Em cálculo próprio, R$ 42 milhões equivalem a 94,8% da receita então informada por Flávio. No caso de Lula, a soma das duas fontes públicas correspondia a pelo menos 97,9% do total reportado. O método é simples, valor da fonte dividido pela receita total, com arredondamento de uma casa decimal. Esses percentuais descrevem a composição daquele caixa até a data de corte. Eles não medem apoio eleitoral, qualidade de proposta ou eficiência do gasto.

O mesmo levantamento mostrou estruturas diferentes nas outras quatro campanhas selecionadas. Ronaldo Caiado somava R$ 6,6 milhões. Romeu Zema tinha R$ 3,4 milhões, dos quais R$ 3 milhões vieram do Fundo Partidário. Renan Santos registrava R$ 1,3 milhão, com mais de 90% via financiamento coletivo. Augusto Cury tinha R$ 317 mil, sendo R$ 250 mil de recursos próprios.

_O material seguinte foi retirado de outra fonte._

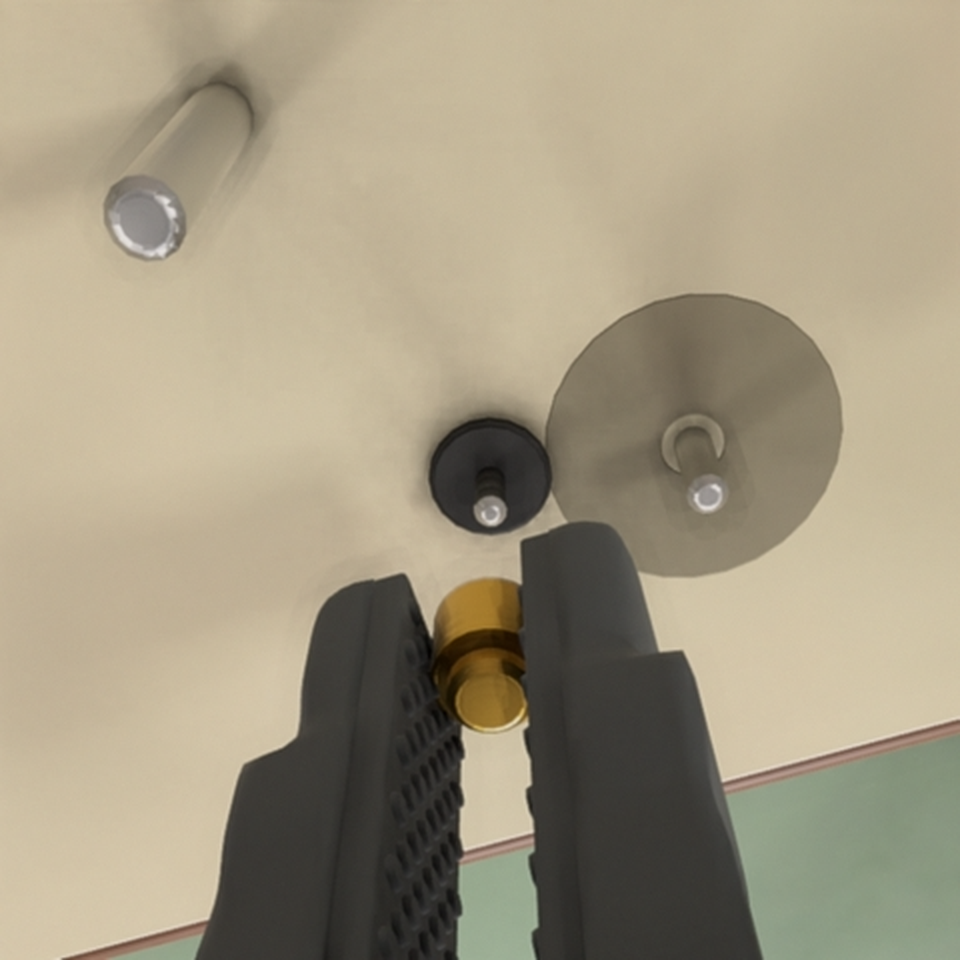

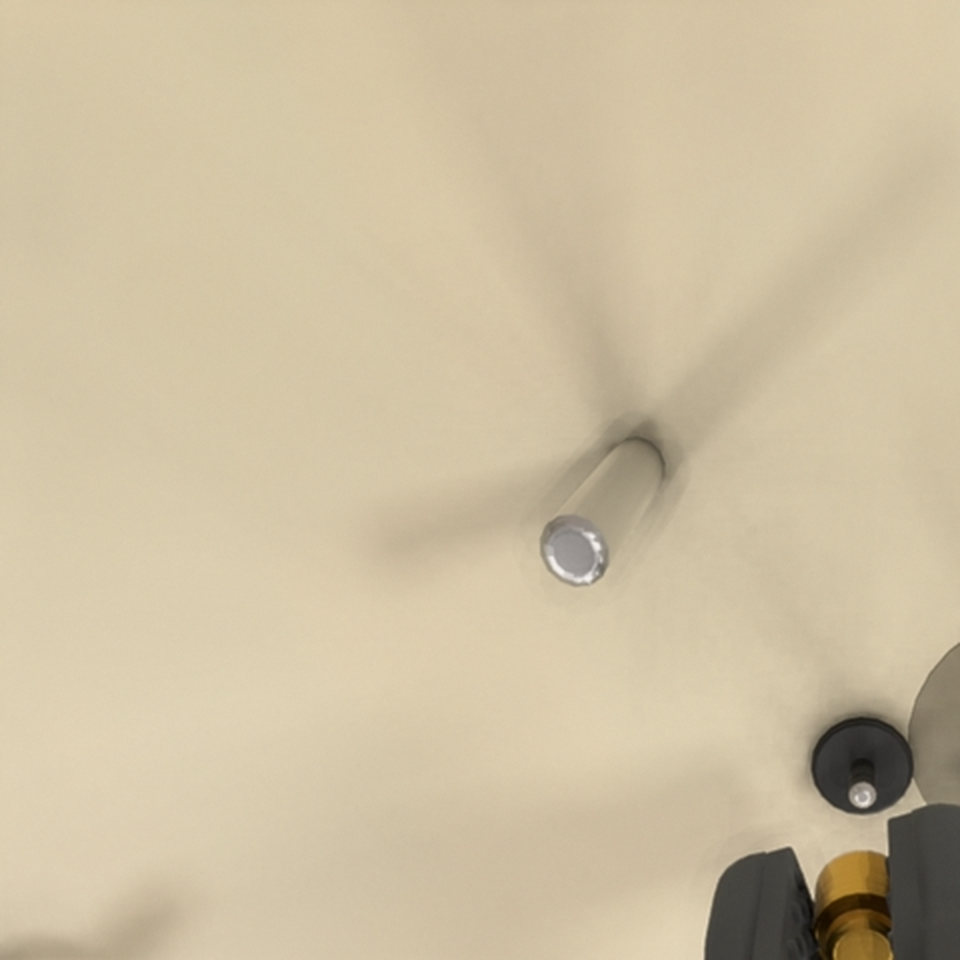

O recorte é útil para mostrar modelos de financiamento, mas não autoriza uma classificação completa. Ele contempla seis das 12 candidaturas em disputa, foi fechado antes da entrega parcial e mistura fontes com naturezas distintas. Fundo público, doação de pessoa física, financiamento coletivo e recurso próprio não devem ser somados como se dissessem a mesma coisa sobre uma campanha.

A comparação que passa a ser possível

Quando a base consolidada abrir, quatro medidas merecem ser separadas. A primeira é a participação de recursos públicos na receita total. A segunda é a diferença entre despesa contratada e desembolso realizado. A terceira é a concentração das doações privadas. A quarta é o ritmo da arrecadação, sempre com o mesmo intervalo para todas as candidaturas.

Também será necessário deduplicar transferências entre partidos e candidaturas. Um recurso pode aparecer na contabilidade de quem transfere e de quem recebe sem representar duas entradas novas no sistema eleitoral. Somar valores sem acompanhar a origem e o destino cria uma conta maior do que o dinheiro efetivamente incorporado pelas campanhas.

A conclusão desta edição é deliberadamente limitada. O prazo terminou, mas o dado consolidado ainda não foi aberto. Hoje existe material para descrever estruturas de financiamento em um recorte de seis campanhas. A partir de 15 de setembro, será possível comparar as 12 candidaturas ativas no mesmo período e com a mesma fórmula. Antes disso, chamar a fotografia de ranking completo seria antecipar uma evidência que ainda não está publicada.